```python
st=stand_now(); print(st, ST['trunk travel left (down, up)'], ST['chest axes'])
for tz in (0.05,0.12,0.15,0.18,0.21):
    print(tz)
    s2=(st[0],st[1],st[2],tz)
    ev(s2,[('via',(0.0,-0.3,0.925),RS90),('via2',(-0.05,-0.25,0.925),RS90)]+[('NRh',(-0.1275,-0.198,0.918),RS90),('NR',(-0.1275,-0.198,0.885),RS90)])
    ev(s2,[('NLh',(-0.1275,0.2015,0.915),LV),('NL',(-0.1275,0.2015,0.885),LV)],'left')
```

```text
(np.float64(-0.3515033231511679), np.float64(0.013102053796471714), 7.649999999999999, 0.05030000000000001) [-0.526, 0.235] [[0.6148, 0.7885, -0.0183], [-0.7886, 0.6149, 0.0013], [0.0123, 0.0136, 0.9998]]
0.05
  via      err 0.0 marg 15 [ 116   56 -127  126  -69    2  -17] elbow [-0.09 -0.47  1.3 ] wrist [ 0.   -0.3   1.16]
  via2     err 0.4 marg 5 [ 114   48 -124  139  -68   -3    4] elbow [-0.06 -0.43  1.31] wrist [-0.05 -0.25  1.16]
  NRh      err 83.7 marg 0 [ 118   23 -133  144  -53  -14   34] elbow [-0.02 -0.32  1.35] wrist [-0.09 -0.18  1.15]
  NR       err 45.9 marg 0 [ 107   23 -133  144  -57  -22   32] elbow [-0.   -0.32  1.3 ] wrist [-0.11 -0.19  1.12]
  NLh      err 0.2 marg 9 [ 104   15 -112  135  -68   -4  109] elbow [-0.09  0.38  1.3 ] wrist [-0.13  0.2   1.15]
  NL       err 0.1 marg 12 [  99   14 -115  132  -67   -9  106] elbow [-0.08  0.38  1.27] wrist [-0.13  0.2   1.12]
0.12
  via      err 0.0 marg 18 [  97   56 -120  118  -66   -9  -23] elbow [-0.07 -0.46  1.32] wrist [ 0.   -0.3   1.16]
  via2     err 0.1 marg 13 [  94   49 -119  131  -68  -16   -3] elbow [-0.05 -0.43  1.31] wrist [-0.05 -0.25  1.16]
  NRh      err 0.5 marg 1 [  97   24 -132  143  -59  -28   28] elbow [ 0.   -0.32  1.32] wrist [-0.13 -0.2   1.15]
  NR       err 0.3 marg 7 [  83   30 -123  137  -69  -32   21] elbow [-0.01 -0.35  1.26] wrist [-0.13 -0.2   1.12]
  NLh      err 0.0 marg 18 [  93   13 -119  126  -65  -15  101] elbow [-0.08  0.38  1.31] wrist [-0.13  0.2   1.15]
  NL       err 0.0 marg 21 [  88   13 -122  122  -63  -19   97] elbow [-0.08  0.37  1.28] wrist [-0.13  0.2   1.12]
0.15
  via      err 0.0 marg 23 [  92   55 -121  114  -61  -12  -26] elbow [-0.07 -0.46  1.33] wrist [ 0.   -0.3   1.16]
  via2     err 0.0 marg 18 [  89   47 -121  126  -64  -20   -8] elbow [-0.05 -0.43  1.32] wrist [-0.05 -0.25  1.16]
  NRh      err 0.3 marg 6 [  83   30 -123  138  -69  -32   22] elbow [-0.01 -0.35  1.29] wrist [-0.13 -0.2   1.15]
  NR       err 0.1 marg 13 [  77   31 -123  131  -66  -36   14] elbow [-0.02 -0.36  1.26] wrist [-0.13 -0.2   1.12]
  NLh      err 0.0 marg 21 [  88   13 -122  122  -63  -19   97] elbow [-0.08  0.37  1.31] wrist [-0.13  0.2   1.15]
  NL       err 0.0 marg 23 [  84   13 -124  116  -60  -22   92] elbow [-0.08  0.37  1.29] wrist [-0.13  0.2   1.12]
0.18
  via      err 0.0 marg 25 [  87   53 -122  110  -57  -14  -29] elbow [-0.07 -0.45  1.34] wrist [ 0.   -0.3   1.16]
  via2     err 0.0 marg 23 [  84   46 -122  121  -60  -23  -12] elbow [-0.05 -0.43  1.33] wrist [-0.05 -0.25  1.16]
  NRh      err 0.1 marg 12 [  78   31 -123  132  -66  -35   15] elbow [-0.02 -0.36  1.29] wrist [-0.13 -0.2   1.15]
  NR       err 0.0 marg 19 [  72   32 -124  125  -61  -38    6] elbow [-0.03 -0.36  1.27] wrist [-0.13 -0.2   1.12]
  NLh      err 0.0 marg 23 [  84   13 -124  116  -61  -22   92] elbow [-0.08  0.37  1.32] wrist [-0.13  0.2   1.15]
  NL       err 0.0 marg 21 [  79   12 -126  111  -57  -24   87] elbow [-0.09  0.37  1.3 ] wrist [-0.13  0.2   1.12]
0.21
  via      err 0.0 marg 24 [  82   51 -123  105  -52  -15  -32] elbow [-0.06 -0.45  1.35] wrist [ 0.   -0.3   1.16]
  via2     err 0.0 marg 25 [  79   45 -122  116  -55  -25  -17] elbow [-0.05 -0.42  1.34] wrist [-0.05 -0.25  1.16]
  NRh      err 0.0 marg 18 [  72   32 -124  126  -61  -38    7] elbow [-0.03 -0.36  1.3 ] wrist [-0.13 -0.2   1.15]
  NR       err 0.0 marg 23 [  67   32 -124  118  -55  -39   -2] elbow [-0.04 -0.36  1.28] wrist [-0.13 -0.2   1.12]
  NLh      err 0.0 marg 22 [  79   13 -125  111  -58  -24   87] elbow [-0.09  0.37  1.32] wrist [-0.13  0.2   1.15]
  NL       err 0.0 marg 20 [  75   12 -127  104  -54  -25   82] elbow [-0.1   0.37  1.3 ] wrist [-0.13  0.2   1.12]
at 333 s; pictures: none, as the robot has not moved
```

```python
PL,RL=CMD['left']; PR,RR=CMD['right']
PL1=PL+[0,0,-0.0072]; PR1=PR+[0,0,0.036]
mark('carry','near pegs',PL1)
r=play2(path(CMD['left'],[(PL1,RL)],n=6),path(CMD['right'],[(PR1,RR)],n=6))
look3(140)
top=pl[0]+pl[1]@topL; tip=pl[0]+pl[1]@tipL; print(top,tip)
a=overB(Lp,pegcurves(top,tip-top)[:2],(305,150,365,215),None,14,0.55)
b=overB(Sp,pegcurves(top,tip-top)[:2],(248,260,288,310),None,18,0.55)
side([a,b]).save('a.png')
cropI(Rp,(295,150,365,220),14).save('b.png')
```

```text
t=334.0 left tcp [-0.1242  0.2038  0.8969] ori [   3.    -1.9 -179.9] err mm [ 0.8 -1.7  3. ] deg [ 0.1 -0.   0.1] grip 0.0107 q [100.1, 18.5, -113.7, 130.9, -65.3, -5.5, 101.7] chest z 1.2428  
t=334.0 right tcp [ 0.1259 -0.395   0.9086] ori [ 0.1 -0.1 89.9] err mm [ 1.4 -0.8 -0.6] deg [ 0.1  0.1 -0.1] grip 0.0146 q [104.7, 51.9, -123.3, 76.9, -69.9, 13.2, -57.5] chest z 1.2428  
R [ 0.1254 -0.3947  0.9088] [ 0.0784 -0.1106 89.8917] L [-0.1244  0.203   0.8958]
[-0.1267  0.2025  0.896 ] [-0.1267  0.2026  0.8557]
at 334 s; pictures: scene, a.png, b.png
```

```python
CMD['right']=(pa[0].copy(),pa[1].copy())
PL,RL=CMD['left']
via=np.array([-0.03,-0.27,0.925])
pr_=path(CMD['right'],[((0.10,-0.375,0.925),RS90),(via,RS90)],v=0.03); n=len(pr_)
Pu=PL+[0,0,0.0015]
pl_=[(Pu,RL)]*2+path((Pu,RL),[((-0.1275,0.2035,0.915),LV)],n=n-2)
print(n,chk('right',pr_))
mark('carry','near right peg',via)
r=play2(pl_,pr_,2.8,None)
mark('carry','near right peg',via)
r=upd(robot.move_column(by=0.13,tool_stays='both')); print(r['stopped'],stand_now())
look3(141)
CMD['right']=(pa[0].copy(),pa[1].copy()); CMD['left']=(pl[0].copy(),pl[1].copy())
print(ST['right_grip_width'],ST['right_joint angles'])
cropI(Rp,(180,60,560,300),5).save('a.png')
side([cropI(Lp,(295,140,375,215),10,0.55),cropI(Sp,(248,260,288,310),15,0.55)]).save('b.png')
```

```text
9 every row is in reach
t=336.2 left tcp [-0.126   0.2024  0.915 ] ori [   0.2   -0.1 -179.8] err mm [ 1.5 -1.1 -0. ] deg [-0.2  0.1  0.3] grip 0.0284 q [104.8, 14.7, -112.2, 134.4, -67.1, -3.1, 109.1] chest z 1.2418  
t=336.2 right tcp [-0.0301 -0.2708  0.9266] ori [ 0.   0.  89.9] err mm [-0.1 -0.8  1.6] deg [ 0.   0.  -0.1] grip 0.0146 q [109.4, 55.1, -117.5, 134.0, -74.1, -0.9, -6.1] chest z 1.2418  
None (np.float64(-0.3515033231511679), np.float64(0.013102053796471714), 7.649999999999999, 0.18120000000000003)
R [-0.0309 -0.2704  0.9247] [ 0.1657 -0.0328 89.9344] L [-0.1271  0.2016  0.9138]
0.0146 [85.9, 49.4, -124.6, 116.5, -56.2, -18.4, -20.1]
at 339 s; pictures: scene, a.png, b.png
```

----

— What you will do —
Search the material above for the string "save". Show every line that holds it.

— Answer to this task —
side([a,b]).save('a.png')
cropI(Rp,(295,150,365,220),14).save('b.png')
cropI(Rp,(180,60,560,300),5).save('a.png')
side([cropI(Lp,(295,140,375,215),10,0.55),cropI(Sp,(248,260,288,310),15,0.55)]).save('b.png')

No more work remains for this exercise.